Макэвой фыркнул, сгреб остатки торта с блюдца и поцеловал сына в лоб. Фину тепло в его курточке с начесом, на голове у него вязаная шапка с помпоном, так что Макэвою не уловить восхитительного запаха детского шампуня. Он подавил искушение сдернуть с Финли шапку и вдохнуть аромат свежескошенной травы и медовых сотов, неизменный запах рыжей шевелюры сына, но на летней террасе модного кафе, сверкавшей глянцем столов и металлическим блеском стульев, стоял лютый холод, так что он лишь пощекотал сынишку под подбородком и порадовался его улыбке.
– А когда мама вернется? – спросил Фин, вытер лицо уголком бумажной салфетки и слизнул с губ шоколадную крошку.
– Скоро. – Макэвой глянул на часы. – Она отправилась за подарками для папы.
– Подарками? А за что?
– Я ведь был хорошим мальчиком.
– Как я?
– Точно, – снова расмеялся Макэвой. – Я был очень-очень хорошим. Рождественский Дед принесет мне целый мешок подарков. Много-много-много.

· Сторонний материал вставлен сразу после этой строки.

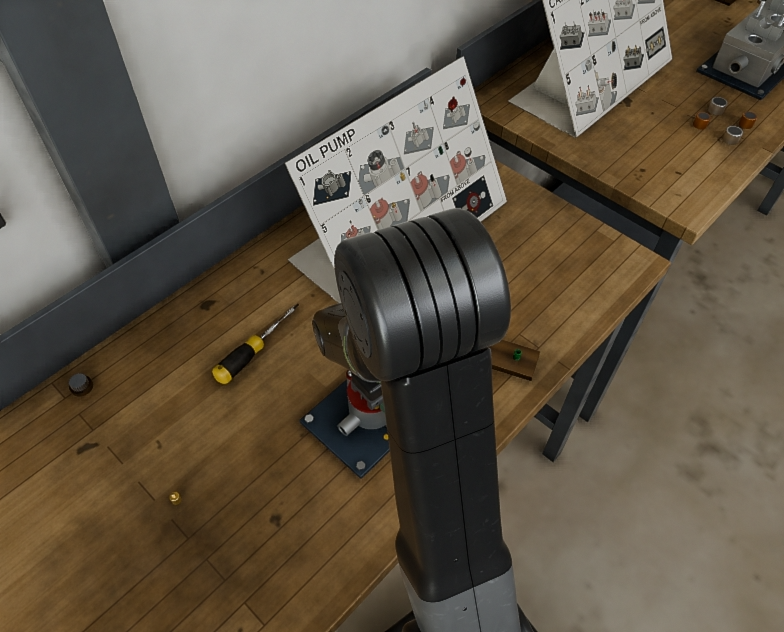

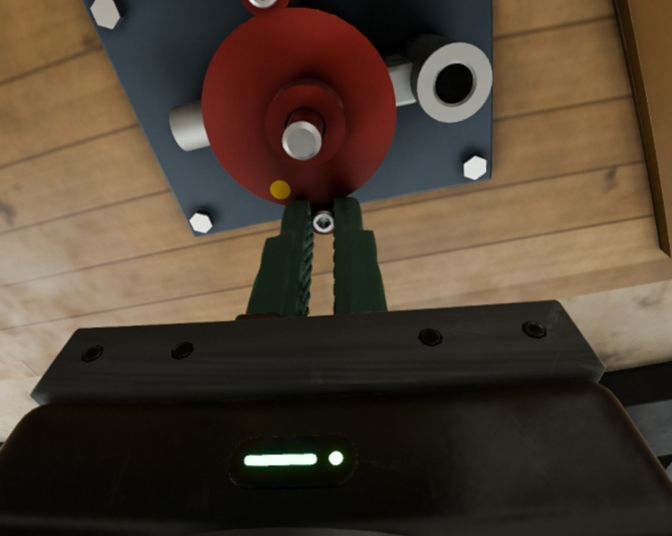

Через две недели Рождество, и Фин найдет под серебристыми ветвями и красной мишурой искусственной елки горку аккуратно завернутых, с любовью украшенных свертков. Подарки потянут на месячный заработок Макэвоя, не меньше. Половину гостиной их ничем не примечательного дома на две семьи, недавно возведенного в северной части города, заполонят футбольные мячи, солдатики да обновки. Они начали покупать все это еще в июне, незадолго до того, как Ройзин обнаружила, что снова ждет ребенка. Такие траты им не по карману. Даже и половина не по карману. Но он знал, как жена любит Рождество, а потому кредитной карточке пришлось несладко. Для Ройзин – все что угодно. Рождественским утром в собственном чулке она обнаружит платиновое ожерелье с гранатами. А потом красную кожаную куртку, которая окажется в самый раз, когда Ройзин сбросит послеродовой жирок, и коллекцию дисков со всеми сериями «Секса в большом городе», и билеты на мартовский концерт UB-40. Конечно, Ройзин заверещит от восторга, ему так нравится этот ее щебет. Подбежит к зеркалу и примерит куртку прямо поверх мешковатой футболки, поверх большущего живота. Ее милое, с тонкими чертами лицо озарится улыбкой, и Ройзин осыплет мужа поцелуями, совсем позабыв, что Рождество – детский праздник и что их сын еще не успел сорвать обертку с первого своего подарка.